From 1890, records were no longer made from sheet zinc but from hard rubber. However, as the background noise of these records was very strong, the record was not initially taken seriously as a medium for preserving music.

This changed in 1895 when Emil Berliner began experimenting with a mixture of shellac, rock flour, carbon black and plant fibers. This was the birth of the shellac record .

Shellac is a resinous substance produced by insects (Cocus lacca) on a certain East Indian plant. By leaching and melting it down, a red raw material is created which is ideal for the production of lacquers, varnishes and even records.
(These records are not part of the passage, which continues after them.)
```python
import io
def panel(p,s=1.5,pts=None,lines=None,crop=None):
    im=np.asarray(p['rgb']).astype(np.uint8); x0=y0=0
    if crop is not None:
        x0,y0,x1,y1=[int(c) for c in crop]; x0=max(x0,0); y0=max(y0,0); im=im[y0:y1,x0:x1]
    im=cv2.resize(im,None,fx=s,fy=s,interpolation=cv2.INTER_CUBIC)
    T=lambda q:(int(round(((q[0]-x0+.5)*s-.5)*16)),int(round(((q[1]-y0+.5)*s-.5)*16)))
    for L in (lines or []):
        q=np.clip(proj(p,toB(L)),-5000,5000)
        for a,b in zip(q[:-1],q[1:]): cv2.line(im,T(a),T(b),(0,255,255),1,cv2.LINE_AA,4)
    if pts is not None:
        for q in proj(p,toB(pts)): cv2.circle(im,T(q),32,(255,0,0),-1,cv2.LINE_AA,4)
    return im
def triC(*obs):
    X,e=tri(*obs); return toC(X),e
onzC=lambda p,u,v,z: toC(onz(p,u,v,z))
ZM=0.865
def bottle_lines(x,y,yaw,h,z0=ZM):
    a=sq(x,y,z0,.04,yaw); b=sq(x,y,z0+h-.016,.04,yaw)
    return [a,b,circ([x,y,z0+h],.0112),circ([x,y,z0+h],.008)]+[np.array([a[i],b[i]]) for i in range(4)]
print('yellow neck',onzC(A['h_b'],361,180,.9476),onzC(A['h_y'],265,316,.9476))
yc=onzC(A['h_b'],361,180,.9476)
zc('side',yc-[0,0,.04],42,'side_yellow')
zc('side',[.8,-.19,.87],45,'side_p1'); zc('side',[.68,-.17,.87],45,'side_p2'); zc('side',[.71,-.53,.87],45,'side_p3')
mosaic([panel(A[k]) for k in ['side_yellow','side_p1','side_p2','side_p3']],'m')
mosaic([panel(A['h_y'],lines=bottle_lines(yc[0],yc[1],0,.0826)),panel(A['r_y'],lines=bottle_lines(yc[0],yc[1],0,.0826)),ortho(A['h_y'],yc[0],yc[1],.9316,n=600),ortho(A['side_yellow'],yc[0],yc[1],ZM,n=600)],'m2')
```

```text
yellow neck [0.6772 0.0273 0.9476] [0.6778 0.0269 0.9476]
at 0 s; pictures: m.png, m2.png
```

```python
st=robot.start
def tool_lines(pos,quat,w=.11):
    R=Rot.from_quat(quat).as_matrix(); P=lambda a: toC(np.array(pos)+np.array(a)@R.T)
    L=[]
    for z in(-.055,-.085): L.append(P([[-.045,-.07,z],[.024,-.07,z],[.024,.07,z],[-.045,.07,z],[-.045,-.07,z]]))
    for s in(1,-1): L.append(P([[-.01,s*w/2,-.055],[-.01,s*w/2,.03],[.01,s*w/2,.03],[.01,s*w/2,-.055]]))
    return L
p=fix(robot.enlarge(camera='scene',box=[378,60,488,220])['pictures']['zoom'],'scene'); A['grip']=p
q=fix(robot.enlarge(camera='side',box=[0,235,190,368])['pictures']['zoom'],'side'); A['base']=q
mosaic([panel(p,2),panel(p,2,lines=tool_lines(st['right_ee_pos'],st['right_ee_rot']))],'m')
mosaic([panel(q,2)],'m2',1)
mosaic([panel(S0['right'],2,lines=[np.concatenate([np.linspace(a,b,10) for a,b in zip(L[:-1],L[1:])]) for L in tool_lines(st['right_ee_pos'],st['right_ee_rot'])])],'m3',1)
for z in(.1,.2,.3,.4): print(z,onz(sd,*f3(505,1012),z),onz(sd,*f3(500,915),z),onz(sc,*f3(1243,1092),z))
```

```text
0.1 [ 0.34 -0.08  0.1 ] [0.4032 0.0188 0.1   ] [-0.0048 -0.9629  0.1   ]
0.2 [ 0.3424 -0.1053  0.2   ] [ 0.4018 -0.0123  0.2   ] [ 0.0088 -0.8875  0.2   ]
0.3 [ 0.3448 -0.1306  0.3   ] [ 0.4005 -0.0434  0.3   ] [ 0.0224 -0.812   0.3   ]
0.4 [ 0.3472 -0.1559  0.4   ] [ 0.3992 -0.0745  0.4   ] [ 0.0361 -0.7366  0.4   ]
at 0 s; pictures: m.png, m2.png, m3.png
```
This material remained the leader in the record industry for almost 60 years.

Between 1883 and 1895, Emil Berliner founded two gramophone and record companies in the United States and the first in Europe in 1898. The Gramophone Company in London and the Deutsche Grammophon Gesellschaft in Hanover. The Deutsche Grammophon Gesellschaft was the first company to produce records exclusively. A new industry was born.

His brother Joseph Berliner, who managed the Deutsche Grammophon Gesellschaft (a branch of the Gramophone Company founded in London) in Hanover and lived in the Villa Simon, mass-produced the first records in 1898. He was also instrumental in the spread of the telephone in Germany. In 1914, Emil Berliner endowed the Sarah Berliner Research Scholarship in honor of his mother. This scholarship supports women who have an academic degree in chemistry, physics or biology. The scholarship has been awarded by the American Association of University Women since 1928.

Emil Berliner Studios in Langenhagen was the in-house recording studio of the classical music label Deutsche Grammophon (DG) until May 2008, when it was SOLD to EBS Productions GmbH & Co KG as part of a management buy-out. Since then, EBS (Emil Berliner Studios) has been an independent production studio for acoustic music (classical, jazz, crossover and film music productions). In spring 2010 EBS moved to the center of Berlin.

Emil Berliner died in Washington, D.C., on August 3, 1929, at the age of 78.